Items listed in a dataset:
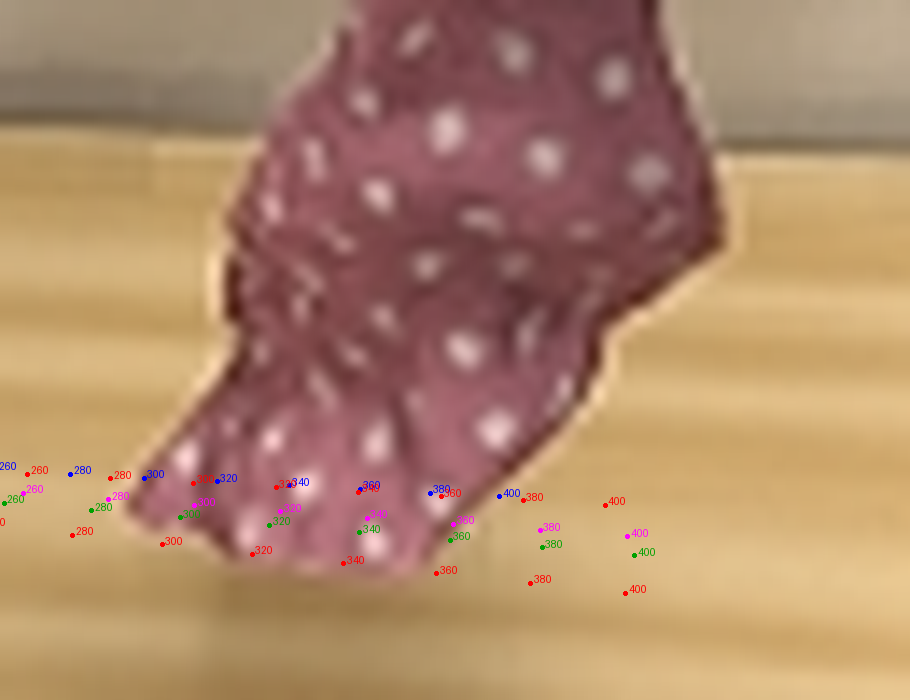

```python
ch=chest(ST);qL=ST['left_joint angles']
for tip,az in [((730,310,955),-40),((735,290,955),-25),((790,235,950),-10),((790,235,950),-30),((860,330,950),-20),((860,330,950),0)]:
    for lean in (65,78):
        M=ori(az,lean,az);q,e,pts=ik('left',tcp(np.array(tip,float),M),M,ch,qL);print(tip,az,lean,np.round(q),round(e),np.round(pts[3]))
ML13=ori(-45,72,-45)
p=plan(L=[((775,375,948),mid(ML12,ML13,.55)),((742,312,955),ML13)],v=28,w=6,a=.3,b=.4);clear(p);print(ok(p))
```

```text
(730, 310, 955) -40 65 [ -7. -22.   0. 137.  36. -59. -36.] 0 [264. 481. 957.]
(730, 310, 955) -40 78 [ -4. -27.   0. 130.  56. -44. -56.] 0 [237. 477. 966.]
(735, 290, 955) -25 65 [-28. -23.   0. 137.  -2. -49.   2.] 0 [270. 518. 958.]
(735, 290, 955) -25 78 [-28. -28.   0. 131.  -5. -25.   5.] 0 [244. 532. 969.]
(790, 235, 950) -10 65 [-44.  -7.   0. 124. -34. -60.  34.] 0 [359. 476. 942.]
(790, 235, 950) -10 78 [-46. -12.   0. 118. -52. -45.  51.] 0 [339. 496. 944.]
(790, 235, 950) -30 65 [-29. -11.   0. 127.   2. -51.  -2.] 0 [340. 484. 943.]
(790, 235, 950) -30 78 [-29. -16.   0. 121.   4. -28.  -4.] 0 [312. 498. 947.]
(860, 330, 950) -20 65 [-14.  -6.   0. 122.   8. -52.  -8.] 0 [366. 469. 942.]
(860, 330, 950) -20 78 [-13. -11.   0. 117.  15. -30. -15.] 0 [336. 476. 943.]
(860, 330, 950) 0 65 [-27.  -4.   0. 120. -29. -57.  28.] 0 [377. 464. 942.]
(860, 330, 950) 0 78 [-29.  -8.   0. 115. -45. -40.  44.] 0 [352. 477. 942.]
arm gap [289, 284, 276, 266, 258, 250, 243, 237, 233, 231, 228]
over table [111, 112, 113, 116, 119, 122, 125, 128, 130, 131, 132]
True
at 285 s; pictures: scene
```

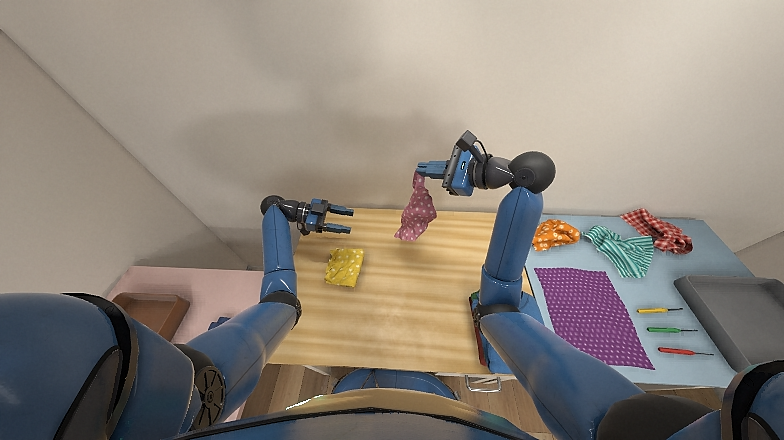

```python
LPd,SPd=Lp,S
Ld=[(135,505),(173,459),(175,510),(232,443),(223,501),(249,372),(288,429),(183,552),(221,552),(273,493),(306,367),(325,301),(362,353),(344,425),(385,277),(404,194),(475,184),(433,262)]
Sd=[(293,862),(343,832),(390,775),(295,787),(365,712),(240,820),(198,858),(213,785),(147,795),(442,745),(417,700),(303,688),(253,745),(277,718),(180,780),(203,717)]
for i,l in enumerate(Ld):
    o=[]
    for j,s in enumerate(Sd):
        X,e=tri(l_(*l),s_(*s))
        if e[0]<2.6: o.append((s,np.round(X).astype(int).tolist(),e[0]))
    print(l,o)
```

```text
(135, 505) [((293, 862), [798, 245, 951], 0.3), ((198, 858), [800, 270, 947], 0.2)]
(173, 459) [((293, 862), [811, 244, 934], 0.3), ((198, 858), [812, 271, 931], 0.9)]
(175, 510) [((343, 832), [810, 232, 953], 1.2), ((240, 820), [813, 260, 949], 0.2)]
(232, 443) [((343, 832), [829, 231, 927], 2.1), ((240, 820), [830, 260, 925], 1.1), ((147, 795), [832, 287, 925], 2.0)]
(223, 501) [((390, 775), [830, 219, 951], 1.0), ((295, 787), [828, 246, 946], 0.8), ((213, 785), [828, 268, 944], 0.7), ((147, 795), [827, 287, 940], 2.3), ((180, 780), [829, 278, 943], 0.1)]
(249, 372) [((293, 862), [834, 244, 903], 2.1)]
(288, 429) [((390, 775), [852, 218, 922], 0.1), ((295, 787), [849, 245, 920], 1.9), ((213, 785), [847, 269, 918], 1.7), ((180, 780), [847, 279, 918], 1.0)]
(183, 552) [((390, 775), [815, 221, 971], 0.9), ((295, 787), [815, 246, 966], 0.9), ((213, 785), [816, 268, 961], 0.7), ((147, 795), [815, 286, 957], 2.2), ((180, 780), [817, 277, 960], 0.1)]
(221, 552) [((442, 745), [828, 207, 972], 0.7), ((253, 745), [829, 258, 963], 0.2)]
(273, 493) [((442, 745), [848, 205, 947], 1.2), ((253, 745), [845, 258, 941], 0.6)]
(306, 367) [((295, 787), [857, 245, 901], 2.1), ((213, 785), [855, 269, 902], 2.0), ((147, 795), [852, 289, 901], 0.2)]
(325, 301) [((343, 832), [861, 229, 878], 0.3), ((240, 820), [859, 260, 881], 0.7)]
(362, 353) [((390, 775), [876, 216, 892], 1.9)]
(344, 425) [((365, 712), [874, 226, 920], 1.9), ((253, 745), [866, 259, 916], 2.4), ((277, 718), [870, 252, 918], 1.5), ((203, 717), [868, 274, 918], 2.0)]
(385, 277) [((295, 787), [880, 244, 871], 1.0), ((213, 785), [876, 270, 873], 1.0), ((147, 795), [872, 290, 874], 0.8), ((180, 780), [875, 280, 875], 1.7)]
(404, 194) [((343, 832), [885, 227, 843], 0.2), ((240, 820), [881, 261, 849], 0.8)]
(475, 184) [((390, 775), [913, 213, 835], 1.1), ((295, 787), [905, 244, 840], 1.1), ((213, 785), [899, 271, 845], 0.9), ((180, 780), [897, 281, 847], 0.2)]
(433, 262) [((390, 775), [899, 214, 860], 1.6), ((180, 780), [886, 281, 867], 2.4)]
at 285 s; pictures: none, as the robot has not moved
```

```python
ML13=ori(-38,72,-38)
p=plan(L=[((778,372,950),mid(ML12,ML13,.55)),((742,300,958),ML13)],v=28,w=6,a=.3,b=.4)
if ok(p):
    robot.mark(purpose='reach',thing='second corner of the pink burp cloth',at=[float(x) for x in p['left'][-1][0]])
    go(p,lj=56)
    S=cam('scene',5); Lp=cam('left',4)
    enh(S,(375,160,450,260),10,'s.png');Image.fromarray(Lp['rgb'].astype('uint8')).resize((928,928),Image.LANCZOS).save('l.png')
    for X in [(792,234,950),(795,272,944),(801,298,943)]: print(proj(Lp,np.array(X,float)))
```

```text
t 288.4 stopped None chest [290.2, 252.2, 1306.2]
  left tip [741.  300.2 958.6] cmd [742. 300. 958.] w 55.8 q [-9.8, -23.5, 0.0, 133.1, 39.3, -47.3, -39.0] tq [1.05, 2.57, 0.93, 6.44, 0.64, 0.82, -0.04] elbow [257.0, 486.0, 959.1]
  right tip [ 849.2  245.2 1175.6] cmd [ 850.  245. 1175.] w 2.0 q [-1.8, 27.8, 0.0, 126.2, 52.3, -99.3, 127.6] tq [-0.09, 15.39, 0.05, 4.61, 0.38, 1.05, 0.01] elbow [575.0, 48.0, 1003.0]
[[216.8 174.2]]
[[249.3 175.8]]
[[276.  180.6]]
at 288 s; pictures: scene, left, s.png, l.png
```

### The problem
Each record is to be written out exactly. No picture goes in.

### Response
```python
ch=chest(ST);qL=ST['left_joint angles']
for tip,az in [((730,310,955),-40),((735,290,955),-25),((790,235,950),-10),((790,235,950),-30),((860,330,950),-20),((860,330,950),0)]:
    for lean in (65,78):
        M=ori(az,lean,az);q,e,pts=ik('left',tcp(np.array(tip,float),M),M,ch,qL);print(tip,az,lean,np.round(q),round(e),np.round(pts[3]))
ML13=ori(-45,72,-45)
p=plan(L=[((775,375,948),mid(ML12,ML13,.55)),((742,312,955),ML13)],v=28,w=6,a=.3,b=.4);clear(p);print(ok(p))
```

```text
(730, 310, 955) -40 65 [ -7. -22.   0. 137.  36. -59. -36.] 0 [264. 481. 957.]
(730, 310, 955) -40 78 [ -4. -27.   0. 130.  56. -44. -56.] 0 [237. 477. 966.]
(735, 290, 955) -25 65 [-28. -23.   0. 137.  -2. -49.   2.] 0 [270. 518. 958.]
(735, 290, 955) -25 78 [-28. -28.   0. 131.  -5. -25.   5.] 0 [244. 532. 969.]
(790, 235, 950) -10 65 [-44.  -7.   0. 124. -34. -60.  34.] 0 [359. 476. 942.]
(790, 235, 950) -10 78 [-46. -12.   0. 118. -52. -45.  51.] 0 [339. 496. 944.]
(790, 235, 950) -30 65 [-29. -11.   0. 127.   2. -51.  -2.] 0 [340. 484. 943.]
(790, 235, 950) -30 78 [-29. -16.   0. 121.   4. -28.  -4.] 0 [312. 498. 947.]
(860, 330, 950) -20 65 [-14.  -6.   0. 122.   8. -52.  -8.] 0 [366. 469. 942.]
(860, 330, 950) -20 78 [-13. -11.   0. 117.  15. -30. -15.] 0 [336. 476. 943.]
(860, 330, 950) 0 65 [-27.  -4.   0. 120. -29. -57.  28.] 0 [377. 464. 942.]
(860, 330, 950) 0 78 [-29.  -8.   0. 115. -45. -40.  44.] 0 [352. 477. 942.]
arm gap [289, 284, 276, 266, 258, 250, 243, 237, 233, 231, 228]
over table [111, 112, 113, 116, 119, 122, 125, 128, 130, 131, 132]
True
at 285 s; pictures: scene
```


```python
LPd,SPd=Lp,S
Ld=[(135,505),(173,459),(175,510),(232,443),(223,501),(249,372),(288,429),(183,552),(221,552),(273,493),(306,367),(325,301),(362,353),(344,425),(385,277),(404,194),(475,184),(433,262)]
Sd=[(293,862),(343,832),(390,775),(295,787),(365,712),(240,820),(198,858),(213,785),(147,795),(442,745),(417,700),(303,688),(253,745),(277,718),(180,780),(203,717)]
for i,l in enumerate(Ld):
    o=[]
    for j,s in enumerate(Sd):
        X,e=tri(l_(*l),s_(*s))
        if e[0]<2.6: o.append((s,np.round(X).astype(int).tolist(),e[0]))
    print(l,o)
```

```text
(135, 505) [((293, 862), [798, 245, 951], 0.3), ((198, 858), [800, 270, 947], 0.2)]
(173, 459) [((293, 862), [811, 244, 934], 0.3), ((198, 858), [812, 271, 931], 0.9)]
(175, 510) [((343, 832), [810, 232, 953], 1.2), ((240, 820), [813, 260, 949], 0.2)]
(232, 443) [((343, 832), [829, 231, 927], 2.1), ((240, 820), [830, 260, 925], 1.1), ((147, 795), [832, 287, 925], 2.0)]
(223, 501) [((390, 775), [830, 219, 951], 1.0), ((295, 787), [828, 246, 946], 0.8), ((213, 785), [828, 268, 944], 0.7), ((147, 795), [827, 287, 940], 2.3), ((180, 780), [829, 278, 943], 0.1)]
(249, 372) [((293, 862), [834, 244, 903], 2.1)]
(288, 429) [((390, 775), [852, 218, 922], 0.1), ((295, 787), [849, 245, 920], 1.9), ((213, 785), [847, 269, 918], 1.7), ((180, 780), [847, 279, 918], 1.0)]
(183, 552) [((390, 775), [815, 221, 971], 0.9), ((295, 787), [815, 246, 966], 0.9), ((213, 785), [816, 268, 961], 0.7), ((147, 795), [815, 286, 957], 2.2), ((180, 780), [817, 277, 960], 0.1)]
(221, 552) [((442, 745), [828, 207, 972], 0.7), ((253, 745), [829, 258, 963], 0.2)]
(273, 493) [((442, 745), [848, 205, 947], 1.2), ((253, 745), [845, 258, 941], 0.6)]
(306, 367) [((295, 787), [857, 245, 901], 2.1), ((213, 785), [855, 269, 902], 2.0), ((147, 795), [852, 289, 901], 0.2)]
(325, 301) [((343, 832), [861, 229, 878], 0.3), ((240, 820), [859, 260, 881], 0.7)]
(362, 353) [((390, 775), [876, 216, 892], 1.9)]
(344, 425) [((365, 712), [874, 226, 920], 1.9), ((253, 745), [866, 259, 916], 2.4), ((277, 718), [870, 252, 918], 1.5), ((203, 717), [868, 274, 918], 2.0)]
(385, 277) [((295, 787), [880, 244, 871], 1.0), ((213, 785), [876, 270, 873], 1.0), ((147, 795), [872, 290, 874], 0.8), ((180, 780), [875, 280, 875], 1.7)]
(404, 194) [((343, 832), [885, 227, 843], 0.2), ((240, 820), [881, 261, 849], 0.8)]
(475, 184) [((390, 775), [913, 213, 835], 1.1), ((295, 787), [905, 244, 840], 1.1), ((213, 785), [899, 271, 845], 0.9), ((180, 780), [897, 281, 847], 0.2)]
(433, 262) [((390, 775), [899, 214, 860], 1.6), ((180, 780), [886, 281, 867], 2.4)]
at 285 s; pictures: none, as the robot has not moved
```

```python
ML13=ori(-38,72,-38)
p=plan(L=[((778,372,950),mid(ML12,ML13,.55)),((742,300,958),ML13)],v=28,w=6,a=.3,b=.4)
if ok(p):
    robot.mark(purpose='reach',thing='second corner of the pink burp cloth',at=[float(x) for x in p['left'][-1][0]])
    go(p,lj=56)
    S=cam('scene',5); Lp=cam('left',4)
    enh(S,(375,160,450,260),10,'s.png');Image.fromarray(Lp['rgb'].astype('uint8')).resize((928,928),Image.LANCZOS).save('l.png')
    for X in [(792,234,950),(795,272,944),(801,298,943)]: print(proj(Lp,np.array(X,float)))
```

```text
t 288.4 stopped None chest [290.2, 252.2, 1306.2]
  left tip [741.  300.2 958.6] cmd [742. 300. 958.] w 55.8 q [-9.8, -23.5, 0.0, 133.1, 39.3, -47.3, -39.0] tq [1.05, 2.57, 0.93, 6.44, 0.64, 0.82, -0.04] elbow [257.0, 486.0, 959.1]
  right tip [ 849.2  245.2 1175.6] cmd [ 850.  245. 1175.] w 2.0 q [-1.8, 27.8, 0.0, 126.2, 52.3, -99.3, 127.6] tq [-0.09, 15.39, 0.05, 4.61, 0.38, 1.05, 0.01] elbow [575.0, 48.0, 1003.0]
[[216.8 174.2]]
[[249.3 175.8]]
[[276.  180.6]]
at 288 s; pictures: scene, left, s.png, l.png
```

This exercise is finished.